Я непонимающе глянул на нее.
— Пленников сбивают в стадо, привязывают к арбам и гонят… обычно на татарский майдан. — Кетеван примолкла, сглотнула рыдание, потом наконец решила сказать правду. — Там девиц и молодых женщин осматривают евнухи из сераля правителя. Это такой позор. Тем более для дочери. Не дай Бог, чтобы кто-то из нехристей увидит ее девство. Они пальцами раздвигают и смотрят…
— Она так красива?
— Не то слово, господин. Она совсем как спелая слива после дождя…

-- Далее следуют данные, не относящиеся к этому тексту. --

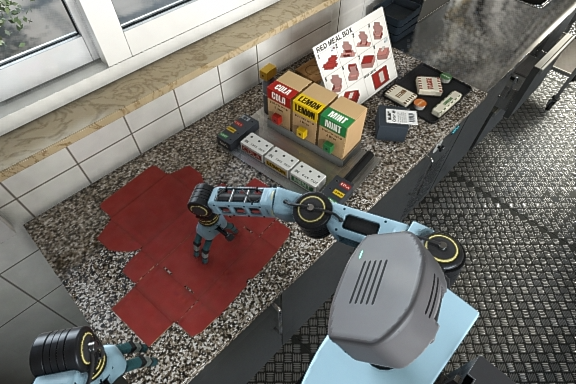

В ту пору я не совсем понял смысл этого сравнения, только позже, когда мне удалось взглянуть на Тинатин, когда обмер и потерял дар речи, невольно вспомнил слова матери. Можно, конечно, сравнить ее с темной розой, с густо-бордовым тюльпаном, до которых особенно охоч был Надир-хан. Да, он любил цветы! Он любил степь ранней весной, когда ее покатые плечи во все стороны покрываются невысокими, стройными стебельками, на которых расцветают несуразно большие, яркие бутоны. Можно сравнить с мелодией, птицей — не птичкой, нет! Тинатин была статная, высокая девица. Тем более удивительно стройной казалась ее фигура… Лицом она была бела, черноволоса до синеватого отлива. Особенно ей шли темные тона — в них она действительно напоминала сливу. И на сизом, упругом боку капля росы, не желающая скатиться, готовая погибнуть под лучами солнца, только бы не расстаться с прохладной душистой кожицей. Красота ее была строгой, выдержанной, пророческой. Глаза — зрачки темнее тифлисских слив — обещали все или ничего. Мне было трудно к этому привыкнуть… Но это потом, а в тот день, когда я добрался до майдана и нашел пищальника, захватившего ее в полон, глянул на него, у меня родилось ощущение, что все мои усилия могут оказаться напрасными. Раненый в руку, полупомешанный, дошедший до исступления стрелок никого не подпускал к пленнице, ни с кем не желал торговаться. Сам сидел на каменных плитах майдана и на все вопросы устало отмахивался, словно говоря — э-э, дорогой, проходи, проходи, эта пташка не про твою честь. Обмякшая Тинатин полулежала рядом, привалившись к его плечу, истомленная донельзя, голова, плечи и лицо были прикрыты грязным, искровавленным покрывалом.